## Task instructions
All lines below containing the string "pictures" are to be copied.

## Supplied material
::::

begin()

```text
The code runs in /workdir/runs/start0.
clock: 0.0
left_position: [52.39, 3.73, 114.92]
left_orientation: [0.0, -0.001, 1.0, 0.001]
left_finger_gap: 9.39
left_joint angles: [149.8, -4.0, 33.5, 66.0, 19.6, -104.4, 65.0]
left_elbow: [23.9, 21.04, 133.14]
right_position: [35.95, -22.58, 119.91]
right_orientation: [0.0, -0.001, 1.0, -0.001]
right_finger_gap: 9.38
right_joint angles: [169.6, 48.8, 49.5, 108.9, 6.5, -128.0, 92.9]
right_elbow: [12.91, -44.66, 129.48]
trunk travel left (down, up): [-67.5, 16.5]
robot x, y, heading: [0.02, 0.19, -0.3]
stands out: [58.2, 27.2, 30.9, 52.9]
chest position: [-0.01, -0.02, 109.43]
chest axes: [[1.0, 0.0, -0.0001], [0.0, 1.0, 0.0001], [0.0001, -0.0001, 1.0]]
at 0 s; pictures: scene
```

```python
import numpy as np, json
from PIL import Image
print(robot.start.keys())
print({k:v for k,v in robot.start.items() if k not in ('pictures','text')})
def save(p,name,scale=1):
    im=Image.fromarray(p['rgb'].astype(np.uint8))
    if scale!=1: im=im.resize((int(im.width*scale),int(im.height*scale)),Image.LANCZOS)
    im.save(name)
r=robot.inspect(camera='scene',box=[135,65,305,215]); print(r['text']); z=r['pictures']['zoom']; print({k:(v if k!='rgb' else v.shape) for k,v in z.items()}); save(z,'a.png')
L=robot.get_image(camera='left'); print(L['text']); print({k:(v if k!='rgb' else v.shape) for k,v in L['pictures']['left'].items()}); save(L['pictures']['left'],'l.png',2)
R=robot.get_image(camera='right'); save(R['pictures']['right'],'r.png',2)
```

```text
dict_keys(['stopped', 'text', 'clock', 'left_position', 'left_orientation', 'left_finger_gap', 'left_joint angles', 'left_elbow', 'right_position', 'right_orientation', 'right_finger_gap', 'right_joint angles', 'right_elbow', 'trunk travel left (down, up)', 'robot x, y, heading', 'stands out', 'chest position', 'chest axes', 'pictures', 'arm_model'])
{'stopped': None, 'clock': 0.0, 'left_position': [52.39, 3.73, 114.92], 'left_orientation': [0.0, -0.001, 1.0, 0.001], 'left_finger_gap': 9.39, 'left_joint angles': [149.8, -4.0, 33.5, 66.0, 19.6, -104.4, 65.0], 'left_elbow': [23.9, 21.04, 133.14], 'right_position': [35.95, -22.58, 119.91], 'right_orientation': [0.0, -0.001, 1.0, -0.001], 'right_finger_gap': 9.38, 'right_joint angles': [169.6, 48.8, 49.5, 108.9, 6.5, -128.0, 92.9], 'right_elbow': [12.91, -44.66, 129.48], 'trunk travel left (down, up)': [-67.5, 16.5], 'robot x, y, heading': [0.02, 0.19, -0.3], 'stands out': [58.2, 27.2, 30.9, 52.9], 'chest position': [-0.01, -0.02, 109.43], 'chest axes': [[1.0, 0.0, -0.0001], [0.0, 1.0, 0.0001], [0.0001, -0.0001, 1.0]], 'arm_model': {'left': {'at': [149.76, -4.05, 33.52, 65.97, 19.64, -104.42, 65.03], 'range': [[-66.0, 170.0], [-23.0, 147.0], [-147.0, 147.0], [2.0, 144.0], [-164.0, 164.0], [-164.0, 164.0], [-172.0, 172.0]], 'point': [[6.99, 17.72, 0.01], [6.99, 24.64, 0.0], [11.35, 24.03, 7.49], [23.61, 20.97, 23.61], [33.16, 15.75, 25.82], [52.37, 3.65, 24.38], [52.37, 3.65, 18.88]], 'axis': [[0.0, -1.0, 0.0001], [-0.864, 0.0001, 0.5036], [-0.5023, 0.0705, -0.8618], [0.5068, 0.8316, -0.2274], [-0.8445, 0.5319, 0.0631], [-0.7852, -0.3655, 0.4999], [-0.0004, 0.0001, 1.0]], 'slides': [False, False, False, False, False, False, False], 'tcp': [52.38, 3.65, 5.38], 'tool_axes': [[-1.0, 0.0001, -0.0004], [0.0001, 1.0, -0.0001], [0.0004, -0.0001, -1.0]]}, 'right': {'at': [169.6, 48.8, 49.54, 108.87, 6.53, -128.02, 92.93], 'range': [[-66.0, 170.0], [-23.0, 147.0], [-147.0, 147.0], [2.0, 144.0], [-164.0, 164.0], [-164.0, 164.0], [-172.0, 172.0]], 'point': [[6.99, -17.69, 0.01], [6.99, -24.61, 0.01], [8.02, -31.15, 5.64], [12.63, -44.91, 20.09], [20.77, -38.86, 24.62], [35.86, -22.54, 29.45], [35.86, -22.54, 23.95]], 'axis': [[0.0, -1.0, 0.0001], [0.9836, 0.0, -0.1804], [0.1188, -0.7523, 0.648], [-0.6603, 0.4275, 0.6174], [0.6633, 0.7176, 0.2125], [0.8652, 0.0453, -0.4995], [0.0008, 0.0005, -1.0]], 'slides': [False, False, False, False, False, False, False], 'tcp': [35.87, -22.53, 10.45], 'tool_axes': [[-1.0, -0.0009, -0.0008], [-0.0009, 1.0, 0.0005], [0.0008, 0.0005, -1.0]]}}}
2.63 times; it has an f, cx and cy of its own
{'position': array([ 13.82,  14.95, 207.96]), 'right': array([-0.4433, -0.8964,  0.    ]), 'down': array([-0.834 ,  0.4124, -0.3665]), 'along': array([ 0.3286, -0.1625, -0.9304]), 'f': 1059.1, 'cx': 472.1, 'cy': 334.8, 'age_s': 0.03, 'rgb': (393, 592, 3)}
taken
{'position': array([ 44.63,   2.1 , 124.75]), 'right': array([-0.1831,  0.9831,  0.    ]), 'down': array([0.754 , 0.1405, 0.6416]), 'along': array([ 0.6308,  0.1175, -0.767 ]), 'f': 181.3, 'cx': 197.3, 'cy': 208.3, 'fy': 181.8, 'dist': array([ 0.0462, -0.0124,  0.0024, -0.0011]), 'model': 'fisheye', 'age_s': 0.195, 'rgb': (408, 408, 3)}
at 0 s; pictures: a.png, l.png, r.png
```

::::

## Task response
at 0 s; pictures: scene
print({k:v for k,v in robot.start.items() if k not in ('pictures','text')})
r=robot.inspect(camera='scene',box=[135,65,305,215]); print(r['text']); z=r['pictures']['zoom']; print({k:(v if k!='rgb' else v.shape) for k,v in z.items()}); save(z,'a.png')
L=robot.get_image(camera='left'); print(L['text']); print({k:(v if k!='rgb' else v.shape) for k,v in L['pictures']['left'].items()}); save(L['pictures']['left'],'l.png',2)
R=robot.get_image(camera='right'); save(R['pictures']['right'],'r.png',2)
dict_keys(['stopped', 'text', 'clock', 'left_position', 'left_orientation', 'left_finger_gap', 'left_joint angles', 'left_elbow', 'right_position', 'right_orientation', 'right_finger_gap', 'right_joint angles', 'right_elbow', 'trunk travel left (down, up)', 'robot x, y, heading', 'stands out', 'chest position', 'chest axes', 'pictures', 'arm_model'])
at 0 s; pictures: a.png, l.png, r.png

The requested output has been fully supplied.